¼maine movió afirmativamente la cabeza.

–Imagínense un momento la escena. –Powell comenzó a representar, transformando la sala en un escenario–. Yo pregunto, por ejemplo: «¿Me permite usted un examen TP?», y empiezo a recorrer la habitación. –Powell echó a caminar con lentitud, describiendo un círculo, inclinando la cabeza ante cada uno de los huéspedes–. Y todos me responden: «Sí… Claro… ¿Porqué no?… Ciertamente… Sí… Sí…». Y de pronto una pausa dramática. –Powell se detuvo ante Reich, tieso, aterrorizado–. «Usted, señor» –repitió–, «¿me permite usted examinarlo?»

Todos miraban, hipnotizados. Reich, con la cara roja, parecía traspasado por aquel índice acusador y aquella mirada ceñuda.

–Titubeos. Se le enciende la cara, luego se pone pálido y se oye la torturada negativa: «¡No!»… –El prefecto se dio vuelta y los envolvió a todos con un gesto electrizante–. Y en ese momento de emoción, ¡sabemos al fin quién es el asesino!
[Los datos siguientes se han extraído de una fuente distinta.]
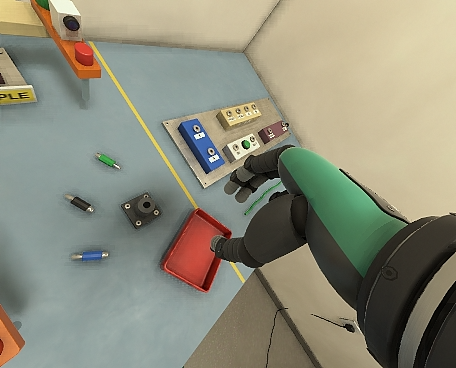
Casi eran suyos. Casi. Era algo audaz, novedoso, excitante: una exhibición repentina de ventanas ultravioletas que se abrían, a través de las ropas y las carnes, a las profundidades del alma… Pero los huéspedes de María Beaumont tenían la falsía en el alma…, el perjurio…, el adulterio. El Demonio. Y la vergüenza se convirtió en terror.

–¡No! –exclamó María.

Todos se incorporaron gritando:

–¡No! ¡No! ¡No!

–Un hermoso intento, Linc. Pero ahí tienes el resultado. Nunca averiguarás el motivo con estas hienas.

Powell, aun derrotado, era encantador.

–Lo siento, señoras y señores, pero no puedo acusarlos. Sólo un tonto podría fiarse de un policía –suspiró–. Uno de mis asistentes grabará las palabras de aquellos que quieran declarar. El señor ¼maine se quedará con ustedes para aconsejarlos y protegerlos.

Powell miró tristemente a ¼maine:

–Y molestarme.

–No me destroces el corazón, Linc. Éste es el primer crimen triple A en setenta años. Tengo que cuidar mi carrera. Quizá me vuelva famoso.

–Yo también tengo que cuidar mi carrera, Jo. Si mi departamento no encuentra la solución, quizá me arruine.

–Entonces, que cada mirón se cuide a sí mismo.

–Vete al diablo –dijo Powell. Guiñó un ojo a Reich, y salió lentamente de la habitación.